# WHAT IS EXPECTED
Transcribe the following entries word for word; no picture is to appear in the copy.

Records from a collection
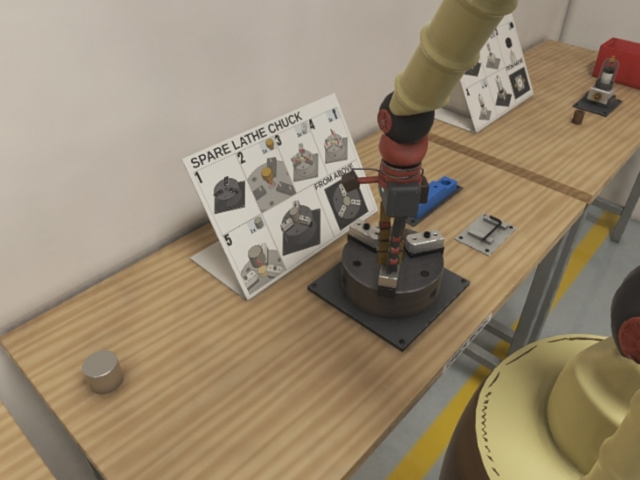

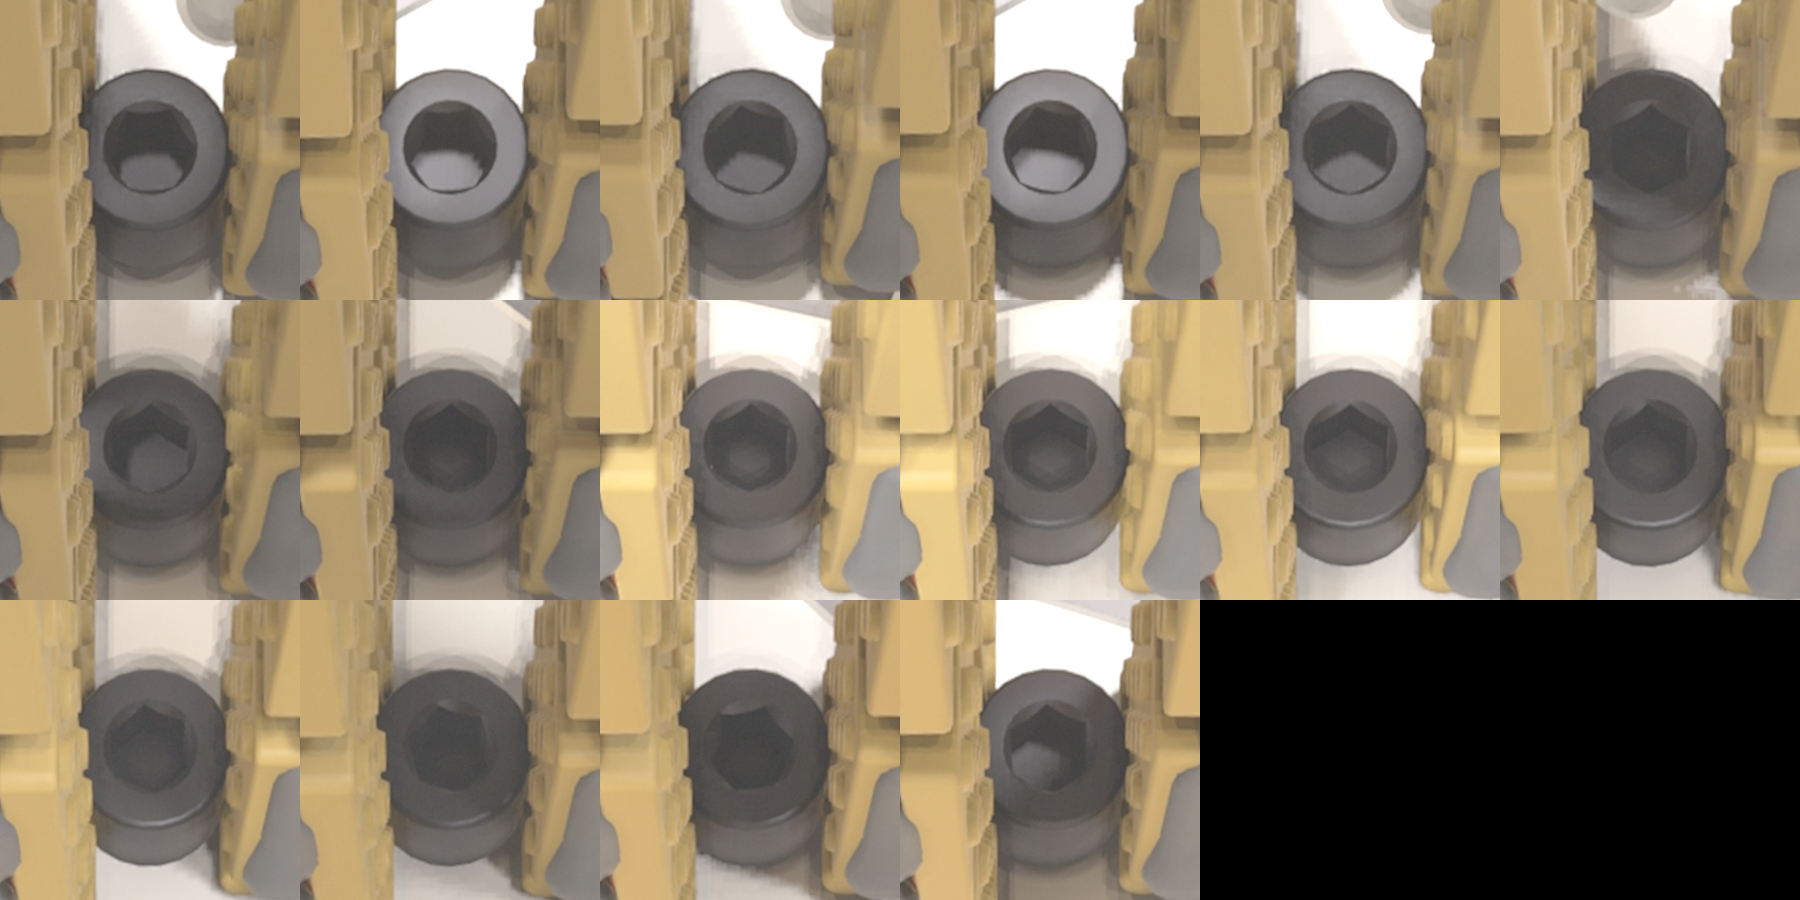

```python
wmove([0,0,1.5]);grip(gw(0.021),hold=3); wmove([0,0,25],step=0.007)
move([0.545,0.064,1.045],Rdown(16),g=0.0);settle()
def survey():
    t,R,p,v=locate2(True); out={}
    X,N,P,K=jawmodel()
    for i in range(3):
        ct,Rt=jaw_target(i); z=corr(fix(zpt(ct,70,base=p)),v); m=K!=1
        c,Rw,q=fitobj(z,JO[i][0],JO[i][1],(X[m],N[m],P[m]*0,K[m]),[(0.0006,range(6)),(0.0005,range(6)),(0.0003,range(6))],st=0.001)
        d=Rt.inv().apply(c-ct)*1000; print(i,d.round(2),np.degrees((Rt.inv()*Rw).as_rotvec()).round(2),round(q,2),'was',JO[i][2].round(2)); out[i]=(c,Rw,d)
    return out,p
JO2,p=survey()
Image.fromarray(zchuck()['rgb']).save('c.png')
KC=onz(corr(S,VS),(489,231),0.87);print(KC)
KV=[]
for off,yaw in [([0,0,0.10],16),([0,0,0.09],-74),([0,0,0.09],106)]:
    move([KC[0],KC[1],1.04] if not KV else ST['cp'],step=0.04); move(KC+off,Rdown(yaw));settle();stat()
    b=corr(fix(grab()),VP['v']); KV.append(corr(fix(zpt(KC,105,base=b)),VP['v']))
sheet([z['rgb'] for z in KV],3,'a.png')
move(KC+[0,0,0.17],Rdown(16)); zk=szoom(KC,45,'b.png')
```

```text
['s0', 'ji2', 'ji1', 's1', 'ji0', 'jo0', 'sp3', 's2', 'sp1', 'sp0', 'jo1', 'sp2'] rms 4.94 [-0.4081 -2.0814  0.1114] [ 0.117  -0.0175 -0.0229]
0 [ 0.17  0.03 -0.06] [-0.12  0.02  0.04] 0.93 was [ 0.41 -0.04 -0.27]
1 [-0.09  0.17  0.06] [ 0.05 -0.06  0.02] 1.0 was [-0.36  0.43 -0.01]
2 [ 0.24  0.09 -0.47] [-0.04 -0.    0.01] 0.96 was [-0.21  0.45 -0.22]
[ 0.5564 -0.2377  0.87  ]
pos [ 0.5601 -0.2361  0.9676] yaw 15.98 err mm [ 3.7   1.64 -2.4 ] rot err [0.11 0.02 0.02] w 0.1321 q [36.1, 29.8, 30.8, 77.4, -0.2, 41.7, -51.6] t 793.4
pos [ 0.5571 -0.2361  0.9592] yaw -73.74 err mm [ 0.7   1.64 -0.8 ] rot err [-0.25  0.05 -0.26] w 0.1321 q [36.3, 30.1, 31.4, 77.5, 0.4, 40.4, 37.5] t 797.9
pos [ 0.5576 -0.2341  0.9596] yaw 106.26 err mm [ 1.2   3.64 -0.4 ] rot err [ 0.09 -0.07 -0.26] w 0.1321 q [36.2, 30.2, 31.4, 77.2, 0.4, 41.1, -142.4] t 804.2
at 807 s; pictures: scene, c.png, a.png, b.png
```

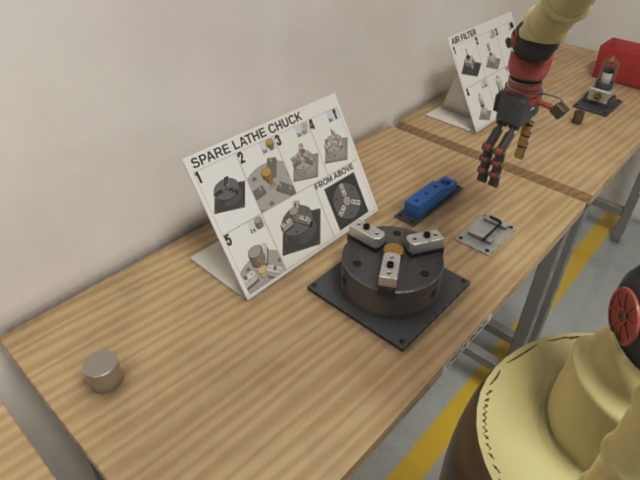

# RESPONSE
```python
wmove([0,0,1.5]);grip(gw(0.021),hold=3); wmove([0,0,25],step=0.007)
move([0.545,0.064,1.045],Rdown(16),g=0.0);settle()
def survey():
    t,R,p,v=locate2(True); out={}
    X,N,P,K=jawmodel()
    for i in range(3):
        ct,Rt=jaw_target(i); z=corr(fix(zpt(ct,70,base=p)),v); m=K!=1
        c,Rw,q=fitobj(z,JO[i][0],JO[i][1],(X[m],N[m],P[m]*0,K[m]),[(0.0006,range(6)),(0.0005,range(6)),(0.0003,range(6))],st=0.001)
        d=Rt.inv().apply(c-ct)*1000; print(i,d.round(2),np.degrees((Rt.inv()*Rw).as_rotvec()).round(2),round(q,2),'was',JO[i][2].round(2)); out[i]=(c,Rw,d)
    return out,p
JO2,p=survey()
Image.fromarray(zchuck()['rgb']).save('c.png')
KC=onz(corr(S,VS),(489,231),0.87);print(KC)
KV=[]
for off,yaw in [([0,0,0.10],16),([0,0,0.09],-74),([0,0,0.09],106)]:
    move([KC[0],KC[1],1.04] if not KV else ST['cp'],step=0.04); move(KC+off,Rdown(yaw));settle();stat()
    b=corr(fix(grab()),VP['v']); KV.append(corr(fix(zpt(KC,105,base=b)),VP['v']))
sheet([z['rgb'] for z in KV],3,'a.png')
move(KC+[0,0,0.17],Rdown(16)); zk=szoom(KC,45,'b.png')
```

```text
['s0', 'ji2', 'ji1', 's1', 'ji0', 'jo0', 'sp3', 's2', 'sp1', 'sp0', 'jo1', 'sp2'] rms 4.94 [-0.4081 -2.0814  0.1114] [ 0.117  -0.0175 -0.0229]
0 [ 0.17  0.03 -0.06] [-0.12  0.02  0.04] 0.93 was [ 0.41 -0.04 -0.27]
1 [-0.09  0.17  0.06] [ 0.05 -0.06  0.02] 1.0 was [-0.36  0.43 -0.01]
2 [ 0.24  0.09 -0.47] [-0.04 -0.    0.01] 0.96 was [-0.21  0.45 -0.22]
[ 0.5564 -0.2377  0.87  ]
pos [ 0.5601 -0.2361  0.9676] yaw 15.98 err mm [ 3.7   1.64 -2.4 ] rot err [0.11 0.02 0.02] w 0.1321 q [36.1, 29.8, 30.8, 77.4, -0.2, 41.7, -51.6] t 793.4
pos [ 0.5571 -0.2361  0.9592] yaw -73.74 err mm [ 0.7   1.64 -0.8 ] rot err [-0.25  0.05 -0.26] w 0.1321 q [36.3, 30.1, 31.4, 77.5, 0.4, 40.4, 37.5] t 797.9
pos [ 0.5576 -0.2341  0.9596] yaw 106.26 err mm [ 1.2   3.64 -0.4 ] rot err [ 0.09 -0.07 -0.26] w 0.1321 q [36.2, 30.2, 31.4, 77.2, 0.4, 41.1, -142.4] t 804.2
at 807 s; pictures: scene, c.png, a.png, b.png
```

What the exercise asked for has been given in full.